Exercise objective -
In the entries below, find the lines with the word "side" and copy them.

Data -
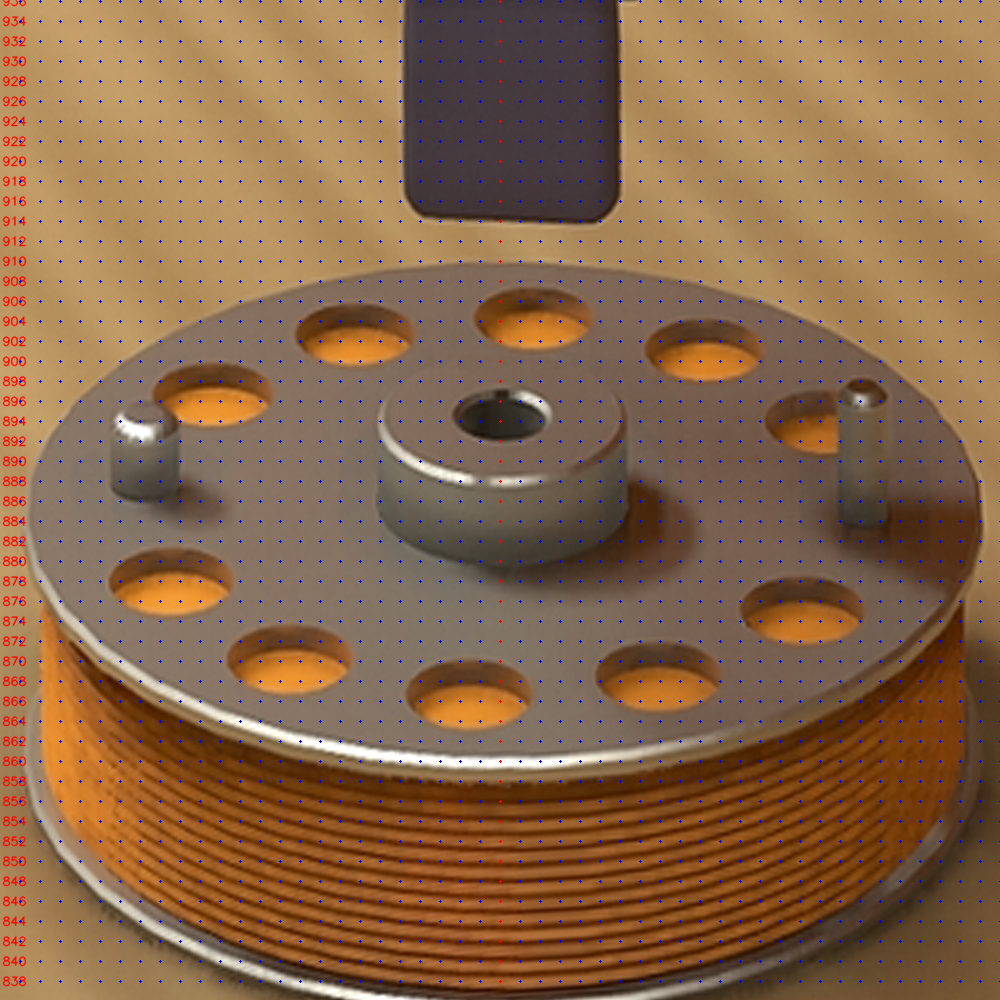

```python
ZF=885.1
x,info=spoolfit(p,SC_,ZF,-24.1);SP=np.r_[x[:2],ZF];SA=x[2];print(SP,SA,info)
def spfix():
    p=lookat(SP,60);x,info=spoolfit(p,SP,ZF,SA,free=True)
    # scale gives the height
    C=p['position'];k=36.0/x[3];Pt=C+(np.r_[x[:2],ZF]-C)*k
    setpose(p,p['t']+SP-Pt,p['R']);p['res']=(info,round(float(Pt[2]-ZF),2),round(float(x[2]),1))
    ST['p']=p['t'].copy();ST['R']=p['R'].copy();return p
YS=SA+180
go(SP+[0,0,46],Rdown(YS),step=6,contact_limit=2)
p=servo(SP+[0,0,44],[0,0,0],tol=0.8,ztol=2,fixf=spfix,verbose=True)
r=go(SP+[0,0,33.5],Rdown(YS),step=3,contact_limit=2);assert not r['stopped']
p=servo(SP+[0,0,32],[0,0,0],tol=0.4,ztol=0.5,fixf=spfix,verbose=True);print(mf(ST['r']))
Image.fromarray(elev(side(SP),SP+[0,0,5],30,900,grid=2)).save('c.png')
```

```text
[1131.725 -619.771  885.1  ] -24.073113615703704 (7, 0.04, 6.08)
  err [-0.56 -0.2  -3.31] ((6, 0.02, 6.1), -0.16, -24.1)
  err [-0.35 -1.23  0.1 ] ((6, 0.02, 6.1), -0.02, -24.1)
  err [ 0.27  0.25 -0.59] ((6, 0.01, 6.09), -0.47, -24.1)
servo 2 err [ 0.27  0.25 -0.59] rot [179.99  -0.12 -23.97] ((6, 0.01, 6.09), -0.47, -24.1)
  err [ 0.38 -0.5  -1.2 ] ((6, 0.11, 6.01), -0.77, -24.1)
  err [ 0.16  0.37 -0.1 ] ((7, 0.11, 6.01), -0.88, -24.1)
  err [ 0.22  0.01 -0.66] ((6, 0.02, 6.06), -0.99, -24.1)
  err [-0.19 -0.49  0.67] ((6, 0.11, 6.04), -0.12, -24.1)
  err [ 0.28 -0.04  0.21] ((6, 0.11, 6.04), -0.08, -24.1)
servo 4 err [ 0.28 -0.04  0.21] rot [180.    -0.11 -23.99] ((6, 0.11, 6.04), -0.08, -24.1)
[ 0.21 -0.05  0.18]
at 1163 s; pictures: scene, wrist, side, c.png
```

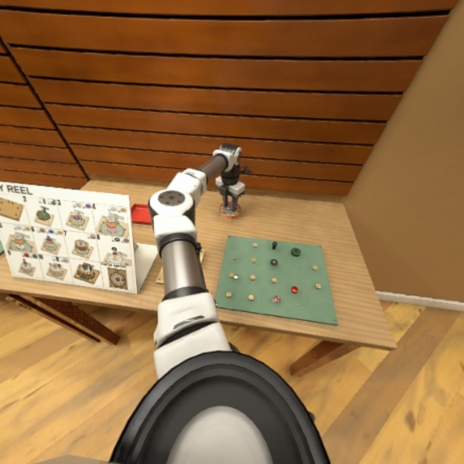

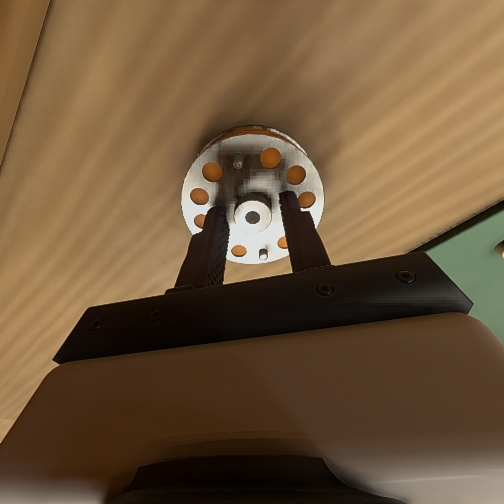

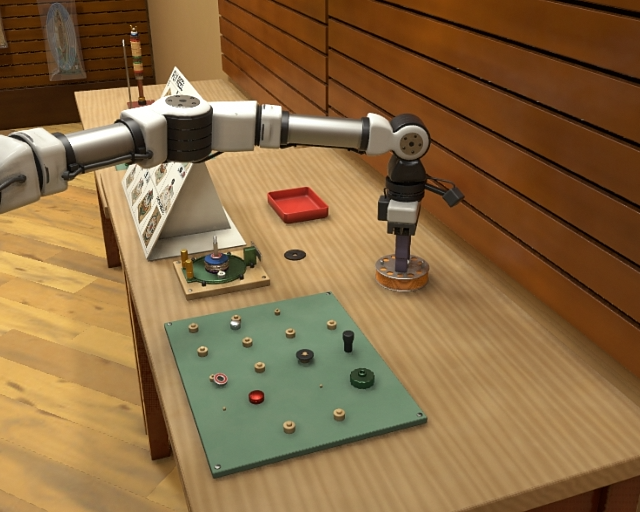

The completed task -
Image.fromarray(elev(side(SP),SP+[0,0,5],30,900,grid=2)).save('c.png')
at 1163 s; pictures: scene, wrist, side, c.png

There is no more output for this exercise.